En el caso de la planta de LDC, un especialista del negocio recordaba que desde la década de los años noventa no se construía una fábrica de girasol en la zona de Bahía Blanca, determinante para la producción agrícola del sudeste bonaerense. El proyecto, recordó, permitirá ampliar la oferta de compradores de girasol, un mercado que a menudo ha sido criticado por los operadores por ofrecer poca transparencia en la fijación de precios. Otra de las ventajas es que la planta servirá para la molienda de soja y de cultivos de invierno que vienen ganando superficie por su destino como biocombustible, como la colza, la camelina y la carinata.

Colza

“Esto va a permitir bajar los costos de molienda”, explicó el especialista, quien remarcó que también contribuirá a que se exporte más aceite y menos semilla que para el complejo oleaginoso representa un menor grado de elaboración y un mayor costo logístico en flete. “Habrá una mejora en el precio para el productor al exportar más aceite”, añadió.

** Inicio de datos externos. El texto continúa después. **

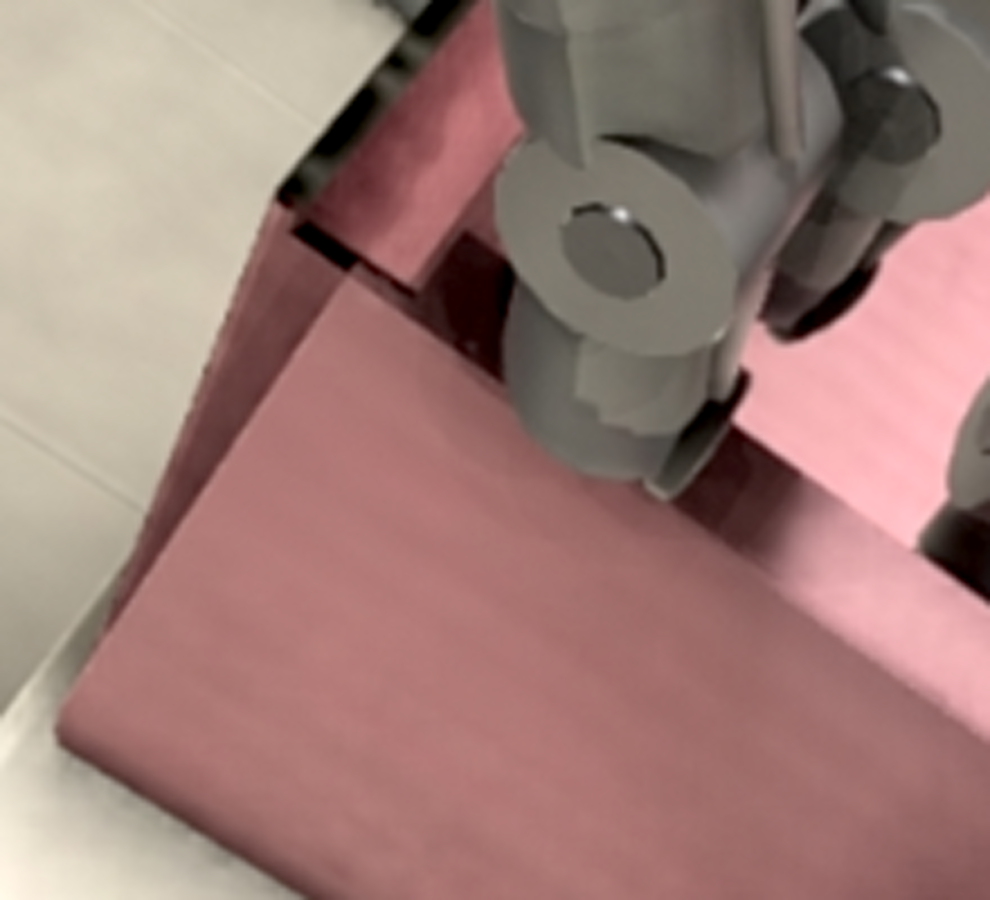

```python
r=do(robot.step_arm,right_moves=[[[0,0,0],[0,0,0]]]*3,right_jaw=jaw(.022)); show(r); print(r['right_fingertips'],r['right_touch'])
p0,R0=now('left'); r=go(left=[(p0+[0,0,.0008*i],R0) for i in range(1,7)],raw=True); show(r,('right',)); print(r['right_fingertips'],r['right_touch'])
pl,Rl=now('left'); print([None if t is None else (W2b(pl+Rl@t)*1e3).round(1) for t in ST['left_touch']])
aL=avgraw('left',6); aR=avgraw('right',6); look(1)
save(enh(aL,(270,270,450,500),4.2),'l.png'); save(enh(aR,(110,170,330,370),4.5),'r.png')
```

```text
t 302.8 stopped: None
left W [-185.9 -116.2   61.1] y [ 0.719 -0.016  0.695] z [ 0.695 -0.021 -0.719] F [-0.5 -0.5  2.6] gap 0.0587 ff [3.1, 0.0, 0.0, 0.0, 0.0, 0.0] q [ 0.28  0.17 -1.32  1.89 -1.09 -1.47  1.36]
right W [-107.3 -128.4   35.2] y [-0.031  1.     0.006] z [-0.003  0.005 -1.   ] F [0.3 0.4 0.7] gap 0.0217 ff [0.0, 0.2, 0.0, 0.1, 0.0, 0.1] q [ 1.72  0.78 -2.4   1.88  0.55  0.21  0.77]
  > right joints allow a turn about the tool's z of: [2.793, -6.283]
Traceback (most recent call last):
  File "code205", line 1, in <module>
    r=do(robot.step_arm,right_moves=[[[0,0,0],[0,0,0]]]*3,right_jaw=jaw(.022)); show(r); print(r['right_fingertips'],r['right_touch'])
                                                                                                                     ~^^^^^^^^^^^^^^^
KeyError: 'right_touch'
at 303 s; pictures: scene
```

En rigor, los ejecutivos de LDC tenían el proyecto de construir esta planta desde hacía varios años. “La mejora de las condiciones macroeconómicas contribuyó a tomar la decisión”, dijo una fuente de la industria.

En definitiva, el agro demuestra que puede poner en marcha rápidamente un círculo virtuoso de inversiones y récords productivos cuando las condiciones mejoran. Esto está asentado en una base de desarrollo tecnológico cada vez más amplia con cultivos que desafían los techos de rendimiento. Y este crecimiento se logra pese a que todavía persisten los DEX para el girasol, aunque entraron en el cronograma de rebajas, y se mantienen elevados para la soja, lo que distorsiona todo el sistema agrícola.

A diferencia de lo que ocurre con otros sectores de la economía, como la minería o la energía, la cadena girasolera demuestra que es capaz de impulsar inversiones de gran magnitud sin los beneficios de un régimen impositivo especial. La expansión podría ser mucho mayor si se superaran cuellos de botella como el logístico con mejores rutas y el desarrollo de otros medios de transporte, como el ferroviario.

“A la Argentina no le queda otra que ser optimista con la agroindustria”, explicaba en estos días alguien familiarizado con las negociaciones del comercio exterior en referencia a la creciente demanda internacional de alimentos. “Será cuestión de que no arruinen ese escenario”, decía. Y tenía razón.